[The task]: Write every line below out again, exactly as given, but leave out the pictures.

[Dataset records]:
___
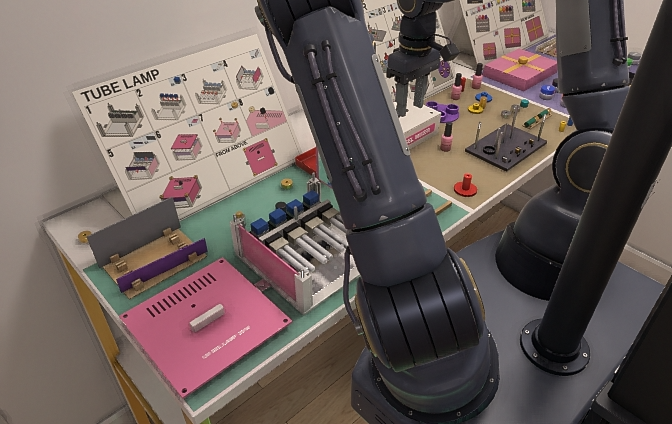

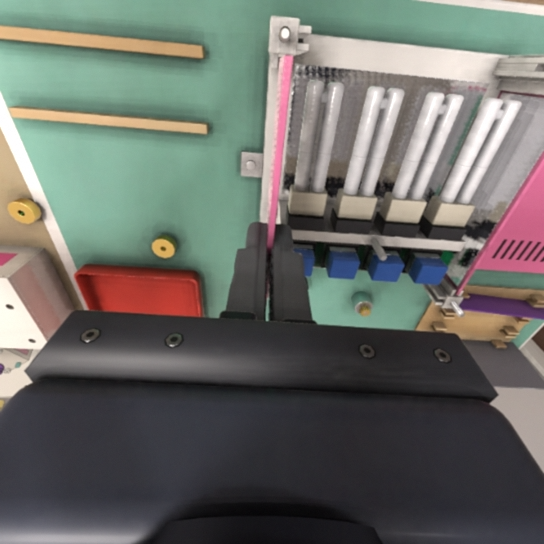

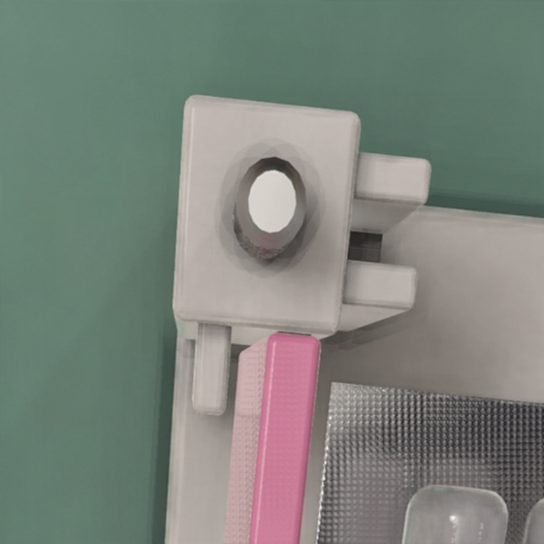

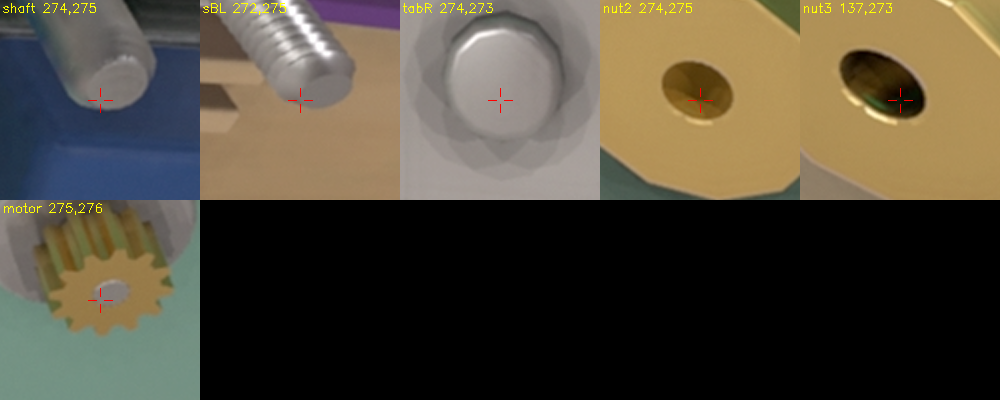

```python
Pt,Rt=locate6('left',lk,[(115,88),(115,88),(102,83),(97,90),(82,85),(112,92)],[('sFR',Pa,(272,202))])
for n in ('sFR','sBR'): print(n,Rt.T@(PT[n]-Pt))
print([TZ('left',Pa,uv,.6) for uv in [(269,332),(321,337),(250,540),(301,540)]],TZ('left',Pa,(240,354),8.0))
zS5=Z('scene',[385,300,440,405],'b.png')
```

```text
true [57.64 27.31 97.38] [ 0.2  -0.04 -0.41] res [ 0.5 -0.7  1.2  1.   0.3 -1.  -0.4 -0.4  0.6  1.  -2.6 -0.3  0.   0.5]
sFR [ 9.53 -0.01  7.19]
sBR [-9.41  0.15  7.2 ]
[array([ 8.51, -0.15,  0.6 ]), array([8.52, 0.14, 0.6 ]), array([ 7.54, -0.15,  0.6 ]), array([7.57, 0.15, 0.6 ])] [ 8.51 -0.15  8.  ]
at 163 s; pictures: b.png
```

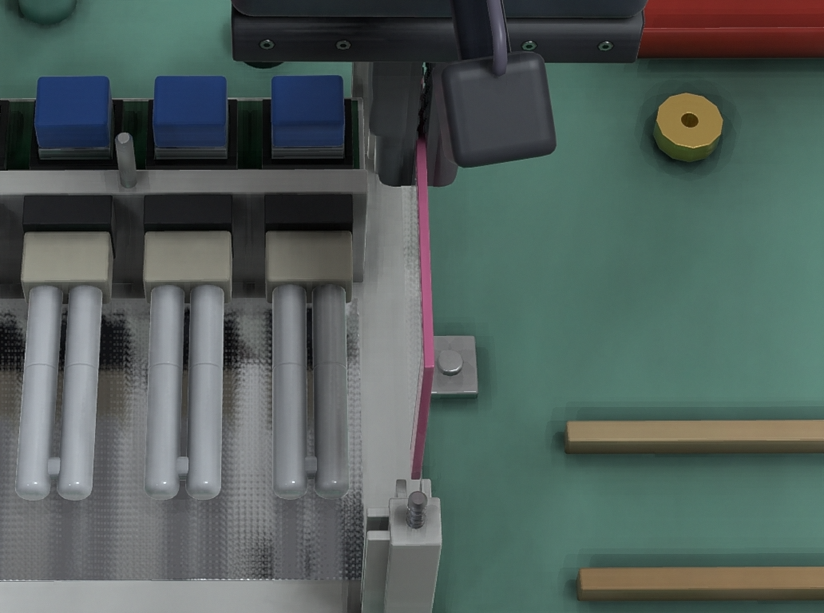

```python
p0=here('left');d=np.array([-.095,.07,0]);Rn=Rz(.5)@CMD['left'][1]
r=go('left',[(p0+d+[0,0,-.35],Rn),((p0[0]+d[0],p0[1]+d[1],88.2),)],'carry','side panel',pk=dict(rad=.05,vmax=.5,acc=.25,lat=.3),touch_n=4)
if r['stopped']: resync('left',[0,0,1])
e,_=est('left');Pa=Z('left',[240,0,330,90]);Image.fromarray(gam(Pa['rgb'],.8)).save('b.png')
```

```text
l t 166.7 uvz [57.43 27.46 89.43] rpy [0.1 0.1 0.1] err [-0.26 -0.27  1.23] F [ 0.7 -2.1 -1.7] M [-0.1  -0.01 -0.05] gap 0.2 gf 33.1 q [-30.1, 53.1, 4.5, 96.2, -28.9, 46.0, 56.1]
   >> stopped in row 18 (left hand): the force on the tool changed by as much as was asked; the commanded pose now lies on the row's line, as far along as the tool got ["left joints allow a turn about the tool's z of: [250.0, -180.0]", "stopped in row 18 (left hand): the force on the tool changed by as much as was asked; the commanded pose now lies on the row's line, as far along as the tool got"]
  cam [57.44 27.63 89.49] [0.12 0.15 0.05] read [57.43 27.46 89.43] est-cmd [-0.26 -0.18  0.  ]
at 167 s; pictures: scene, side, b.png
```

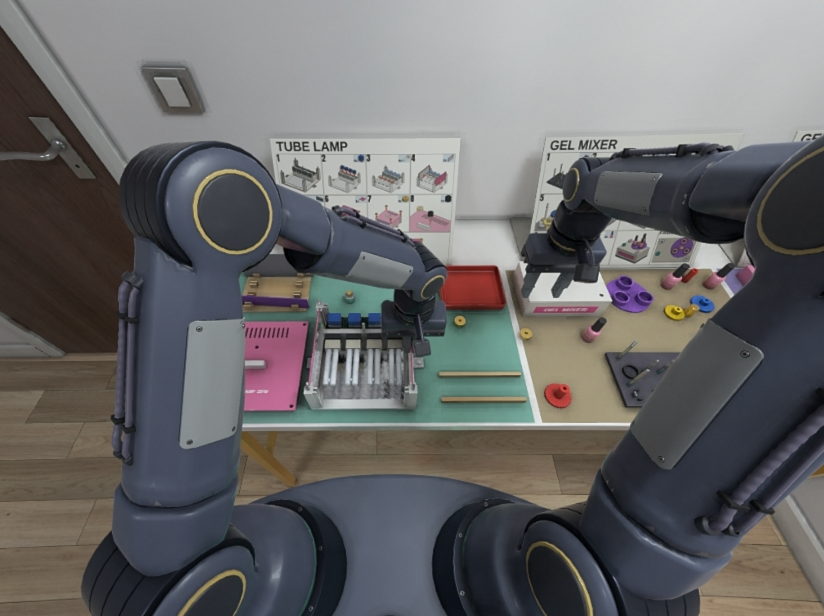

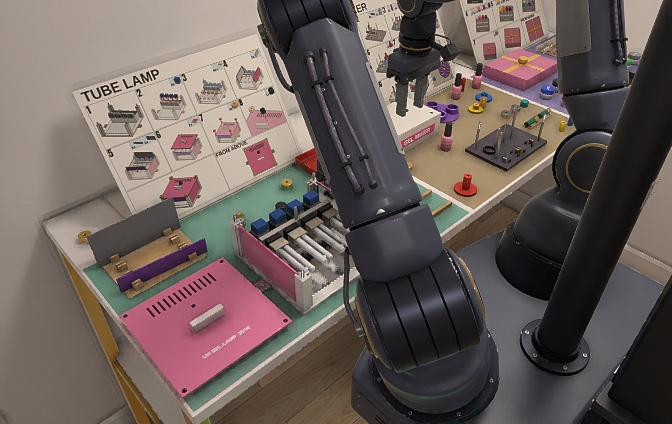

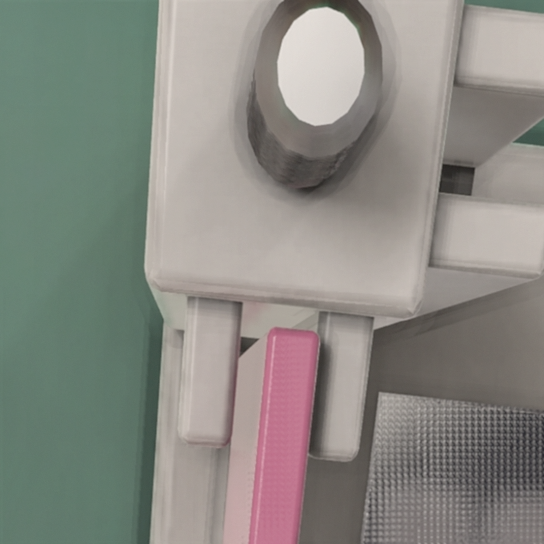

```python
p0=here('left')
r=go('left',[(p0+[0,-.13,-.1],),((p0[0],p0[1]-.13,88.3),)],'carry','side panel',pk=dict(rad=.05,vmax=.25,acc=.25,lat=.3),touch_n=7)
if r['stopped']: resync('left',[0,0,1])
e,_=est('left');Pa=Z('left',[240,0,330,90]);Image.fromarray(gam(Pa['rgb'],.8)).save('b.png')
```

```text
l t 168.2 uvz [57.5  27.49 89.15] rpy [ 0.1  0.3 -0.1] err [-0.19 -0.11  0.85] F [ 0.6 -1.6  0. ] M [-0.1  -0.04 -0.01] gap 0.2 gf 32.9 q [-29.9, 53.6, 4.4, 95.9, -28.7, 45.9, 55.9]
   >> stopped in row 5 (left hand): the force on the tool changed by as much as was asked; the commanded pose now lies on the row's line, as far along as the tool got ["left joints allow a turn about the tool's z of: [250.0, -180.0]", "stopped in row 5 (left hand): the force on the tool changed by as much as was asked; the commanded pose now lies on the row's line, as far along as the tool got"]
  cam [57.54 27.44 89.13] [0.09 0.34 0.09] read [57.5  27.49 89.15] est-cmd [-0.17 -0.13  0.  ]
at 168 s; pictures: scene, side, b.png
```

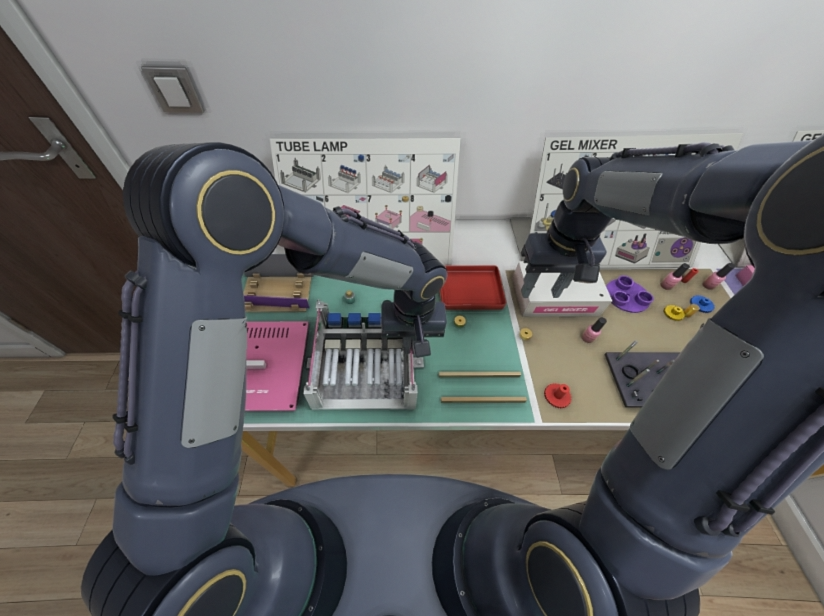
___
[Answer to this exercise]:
```python
Pt,Rt=locate6('left',lk,[(115,88),(115,88),(102,83),(97,90),(82,85),(112,92)],[('sFR',Pa,(272,202))])
for n in ('sFR','sBR'): print(n,Rt.T@(PT[n]-Pt))
print([TZ('left',Pa,uv,.6) for uv in [(269,332),(321,337),(250,540),(301,540)]],TZ('left',Pa,(240,354),8.0))
zS5=Z('scene',[385,300,440,405],'b.png')
```

```text
true [57.64 27.31 97.38] [ 0.2  -0.04 -0.41] res [ 0.5 -0.7  1.2  1.   0.3 -1.  -0.4 -0.4  0.6  1.  -2.6 -0.3  0.   0.5]
sFR [ 9.53 -0.01  7.19]
sBR [-9.41  0.15  7.2 ]
[array([ 8.51, -0.15,  0.6 ]), array([8.52, 0.14, 0.6 ]), array([ 7.54, -0.15,  0.6 ]), array([7.57, 0.15, 0.6 ])] [ 8.51 -0.15  8.  ]
at 163 s; pictures: b.png
```


```python
p0=here('left');d=np.array([-.095,.07,0]);Rn=Rz(.5)@CMD['left'][1]
r=go('left',[(p0+d+[0,0,-.35],Rn),((p0[0]+d[0],p0[1]+d[1],88.2),)],'carry','side panel',pk=dict(rad=.05,vmax=.5,acc=.25,lat=.3),touch_n=4)
if r['stopped']: resync('left',[0,0,1])
e,_=est('left');Pa=Z('left',[240,0,330,90]);Image.fromarray(gam(Pa['rgb'],.8)).save('b.png')
```

```text
l t 166.7 uvz [57.43 27.46 89.43] rpy [0.1 0.1 0.1] err [-0.26 -0.27  1.23] F [ 0.7 -2.1 -1.7] M [-0.1  -0.01 -0.05] gap 0.2 gf 33.1 q [-30.1, 53.1, 4.5, 96.2, -28.9, 46.0, 56.1]
   >> stopped in row 18 (left hand): the force on the tool changed by as much as was asked; the commanded pose now lies on the row's line, as far along as the tool got ["left joints allow a turn about the tool's z of: [250.0, -180.0]", "stopped in row 18 (left hand): the force on the tool changed by as much as was asked; the commanded pose now lies on the row's line, as far along as the tool got"]
  cam [57.44 27.63 89.49] [0.12 0.15 0.05] read [57.43 27.46 89.43] est-cmd [-0.26 -0.18  0.  ]
at 167 s; pictures: scene, side, b.png
```




```python
p0=here('left')
r=go('left',[(p0+[0,-.13,-.1],),((p0[0],p0[1]-.13,88.3),)],'carry','side panel',pk=dict(rad=.05,vmax=.25,acc=.25,lat=.3),touch_n=7)
if r['stopped']: resync('left',[0,0,1])
e,_=est('left');Pa=Z('left',[240,0,330,90]);Image.fromarray(gam(Pa['rgb'],.8)).save('b.png')
```

```text
l t 168.2 uvz [57.5  27.49 89.15] rpy [ 0.1  0.3 -0.1] err [-0.19 -0.11  0.85] F [ 0.6 -1.6  0. ] M [-0.1  -0.04 -0.01] gap 0.2 gf 32.9 q [-29.9, 53.6, 4.4, 95.9, -28.7, 45.9, 55.9]
   >> stopped in row 5 (left hand): the force on the tool changed by as much as was asked; the commanded pose now lies on the row's line, as far along as the tool got ["left joints allow a turn about the tool's z of: [250.0, -180.0]", "stopped in row 5 (left hand): the force on the tool changed by as much as was asked; the commanded pose now lies on the row's line, as far along as the tool got"]
  cam [57.54 27.44 89.13] [0.09 0.34 0.09] read [57.5  27.49 89.15] est-cmd [-0.17 -0.13  0.  ]
at 168 s; pictures: scene, side, b.png
```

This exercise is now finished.